Tiental Europese miljardairsfamilies had banden met de nazi’s

De Duitse krant Bild publiceerde recent een reportage over banden die de industriële familie Reimann tijdens de tweede wereldoorlog met het Nazi-regime had gehad. Het Amerikaanse magazine Forbes benadrukt echter dat Reimann niet de enige Duitse industriële dynastie is die moet toegeven op een af andere manier met het regime van Adolf Hitler te hebben samengewerkt. Dat geldt zelfs voor een aantal grote bedrijven in andere Europese landen.

Sommige economen wijzen er echter op dat het in de periode van de tweede wereldoorlog vaak onmogelijk was om niet aan de oorlogsmachine van Nazi-Duitsland mee te werken.

Dwangarbeid

De familie Reimann is eigenaar van het concern JAB Holdings, eigenaar van merken zoals Krispy Kreme, Panera Bread en Pret a Manger. Vertegenwoordigers van het bedrijf gaven toe tijdens het Nazi-regime van Russische burgers en Franse krijgsgevangen als dwangarbeiders te hebben ingeschakeld. De familiepatriarchen bleken ook lid te zijn geweest van de Nazi-partij.

“De familie wijst er daarbij echter ook op aan de Duitse historicus Paul Erker de opdracht te hebben gegeven een onderzoek in te stellen naar de activiteiten van de onderneming tijdens de tweede wereldoorlog. Dat werk zou volgend jaar klaar moeten zijn. De familie betaalt ook 11 miljoen dollar aan een organisatie voor mensenrechten.”

“Echter niet alleen de familie Reimann kan ervan worden beticht tijdens de tweede wereldoorlog zakelijk met het Nazi-regime te hebben samengewerkt,” benadrukt Forbes. “Meer dan een dozijn Europese miljardairs en hun families hadden banden met het nazisme. Zij profiteerden van contracten of slavenarbeid of van de toeëigening van gestolen goederen of andere activa.”

Het magazine verwijst onder meer naar groepen zoals Kuehne+Nagel, Knorr-Bremse, Quandt, Bosch of Bertelsmann. Buiten de Duitse grenzen vallen onder meer de namen van bedrijven zoals L’Oreal of Ikea.

“Dit soort verhalen mogen geen verbazing wekken,” zegt de Duitse historicus Roman Köster. “Tegen het einde van de oorlog was een derde van alle werknemers in Duitsland het onderwerp van dwangarbeid. Nagenoeg elk productiebedrijf was op dat ogenblik op een of andere manier bij de oorlogseconomie betrokken. Al vroeger in de oorlog was het voor Duitse bedrijven bijzonder ingewikkeld gebleken om zich afzijdig te houden.”

Verontschuldigingen

Een groot aantal van de betrokken bedrijven heeft zijn banden met het Nazi-regime openlijk erkend. De meesten hebben zich voor die collaboratie ook verontschuldigd. Financiële compensaties zijn volgens Karthik Ramana, professor bedrijfskunde aan de Oxford University, echter zeldzaam.

De betrokken bedrijven profiteerden niet alleen van dwangarbeid. “Vriendschappelijke banden met Nazi-leiders konden vaak lucratieve contracten opleveren,” benadrukt Christopher Kopper, professor bedrijfsgeschiedenis. “Net zoals de meerderheid van de Duitse burgers, besloten ook vele ondernemers om voor een opportunistische houding te kiezen.”

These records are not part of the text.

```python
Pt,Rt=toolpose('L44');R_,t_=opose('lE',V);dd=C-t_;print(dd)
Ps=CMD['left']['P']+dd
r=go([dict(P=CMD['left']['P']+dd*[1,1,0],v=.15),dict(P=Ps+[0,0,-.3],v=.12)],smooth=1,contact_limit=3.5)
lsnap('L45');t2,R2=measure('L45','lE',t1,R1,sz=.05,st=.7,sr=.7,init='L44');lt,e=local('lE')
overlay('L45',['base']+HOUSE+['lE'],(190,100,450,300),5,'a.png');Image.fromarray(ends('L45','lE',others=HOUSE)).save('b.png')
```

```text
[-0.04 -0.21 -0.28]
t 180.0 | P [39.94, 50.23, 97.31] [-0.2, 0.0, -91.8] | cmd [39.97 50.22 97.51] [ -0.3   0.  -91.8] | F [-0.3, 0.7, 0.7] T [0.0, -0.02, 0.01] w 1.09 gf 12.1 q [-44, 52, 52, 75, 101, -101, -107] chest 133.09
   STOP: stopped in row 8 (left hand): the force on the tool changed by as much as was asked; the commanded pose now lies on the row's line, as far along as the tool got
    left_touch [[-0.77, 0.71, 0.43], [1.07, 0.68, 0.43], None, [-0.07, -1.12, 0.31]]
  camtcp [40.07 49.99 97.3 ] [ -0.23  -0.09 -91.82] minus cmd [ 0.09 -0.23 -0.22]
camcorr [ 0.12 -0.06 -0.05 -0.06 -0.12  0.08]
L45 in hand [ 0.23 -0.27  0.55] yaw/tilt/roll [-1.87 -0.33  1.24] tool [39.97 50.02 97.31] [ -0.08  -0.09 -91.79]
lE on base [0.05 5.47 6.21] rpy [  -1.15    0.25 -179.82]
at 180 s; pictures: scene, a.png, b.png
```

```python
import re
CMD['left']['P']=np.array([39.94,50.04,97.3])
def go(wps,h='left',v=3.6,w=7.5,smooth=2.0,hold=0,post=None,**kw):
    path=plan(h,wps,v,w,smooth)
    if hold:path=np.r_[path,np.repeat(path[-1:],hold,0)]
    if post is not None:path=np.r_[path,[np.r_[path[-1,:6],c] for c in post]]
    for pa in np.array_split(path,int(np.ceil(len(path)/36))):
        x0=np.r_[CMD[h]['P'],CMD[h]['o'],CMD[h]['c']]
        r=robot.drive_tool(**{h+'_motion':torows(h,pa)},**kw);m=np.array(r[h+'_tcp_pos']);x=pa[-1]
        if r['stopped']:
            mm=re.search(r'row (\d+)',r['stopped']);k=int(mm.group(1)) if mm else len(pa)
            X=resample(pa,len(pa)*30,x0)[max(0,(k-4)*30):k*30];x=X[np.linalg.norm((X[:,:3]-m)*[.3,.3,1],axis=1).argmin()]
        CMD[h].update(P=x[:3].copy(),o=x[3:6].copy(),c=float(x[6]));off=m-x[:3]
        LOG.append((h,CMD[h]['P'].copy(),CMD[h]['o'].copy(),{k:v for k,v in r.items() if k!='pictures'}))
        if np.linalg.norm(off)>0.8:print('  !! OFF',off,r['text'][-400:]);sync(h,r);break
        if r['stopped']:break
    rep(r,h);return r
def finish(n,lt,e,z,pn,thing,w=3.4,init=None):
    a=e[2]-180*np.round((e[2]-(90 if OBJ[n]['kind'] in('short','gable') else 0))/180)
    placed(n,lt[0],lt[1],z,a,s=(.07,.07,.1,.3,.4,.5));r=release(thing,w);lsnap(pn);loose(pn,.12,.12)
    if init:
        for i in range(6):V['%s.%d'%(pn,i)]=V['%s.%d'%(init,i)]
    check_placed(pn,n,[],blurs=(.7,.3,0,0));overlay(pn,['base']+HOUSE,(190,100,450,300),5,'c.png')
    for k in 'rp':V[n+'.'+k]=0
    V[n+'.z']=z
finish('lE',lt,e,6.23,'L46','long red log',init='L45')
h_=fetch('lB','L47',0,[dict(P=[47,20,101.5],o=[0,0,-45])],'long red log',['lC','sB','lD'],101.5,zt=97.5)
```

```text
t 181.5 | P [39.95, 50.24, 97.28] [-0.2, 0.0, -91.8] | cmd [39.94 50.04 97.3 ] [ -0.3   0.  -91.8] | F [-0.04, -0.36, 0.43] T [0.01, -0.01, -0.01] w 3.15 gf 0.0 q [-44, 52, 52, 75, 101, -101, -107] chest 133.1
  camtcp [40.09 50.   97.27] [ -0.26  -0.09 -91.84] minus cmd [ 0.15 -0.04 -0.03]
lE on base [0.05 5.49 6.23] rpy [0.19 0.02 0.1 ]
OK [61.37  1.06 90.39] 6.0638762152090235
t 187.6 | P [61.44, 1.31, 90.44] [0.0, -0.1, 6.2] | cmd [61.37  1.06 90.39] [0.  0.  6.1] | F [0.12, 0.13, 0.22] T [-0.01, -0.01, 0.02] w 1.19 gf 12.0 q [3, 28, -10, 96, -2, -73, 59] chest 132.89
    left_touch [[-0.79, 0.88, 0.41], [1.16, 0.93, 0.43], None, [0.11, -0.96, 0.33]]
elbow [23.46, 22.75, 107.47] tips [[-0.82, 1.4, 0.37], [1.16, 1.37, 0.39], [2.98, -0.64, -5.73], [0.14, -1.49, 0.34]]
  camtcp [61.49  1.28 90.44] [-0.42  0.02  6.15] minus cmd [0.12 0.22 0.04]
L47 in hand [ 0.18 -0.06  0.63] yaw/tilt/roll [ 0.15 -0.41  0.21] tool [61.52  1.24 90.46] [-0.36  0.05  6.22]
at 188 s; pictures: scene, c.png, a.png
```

Er zijn wel enkele verhalen van bedrijfsleiders die zich tegen een samenwerking met Nazi-Duitsland bleven verzetten. “Een voorbeeld daarvan is de Fransman Marcel Dassault,” aldus Forbes. “Dassault bouwde vliegtuigen voor het Franse leger. Nadat Duitsland de controle over Frankrijk had overgenomen, weigerde Dassault nog langer te leveren. Hij kwam uiteindelijk terecht in het concentratiekamp Buchenwald, dat hij wel zou overleven.”

“Maar zelfs bedrijven met een duidelijk afkeer tegenover het Naziregime, kozen uiteindelijk toch voor een samenwerking. Dat is onder meer het geval bij Bosch. De familie steunde diverse verzetsgroepen en hielp Joden financieel om naar het buitenland te ontsnappen. Maar toch was het bedrijf diep betrokken bij de Duitse oorlogseconomie. Bosch zou ook van duizenden dwangarbeiders gebruik maken.”

“Men zou heel wat moeite hebben om een Duits bedrijf te vinden dat tijdens de tweede wereldoorlog actief was en op geen enkele manier op een band met het Nazi-regime kon worden betrapt,” voert de historicus Köster aan.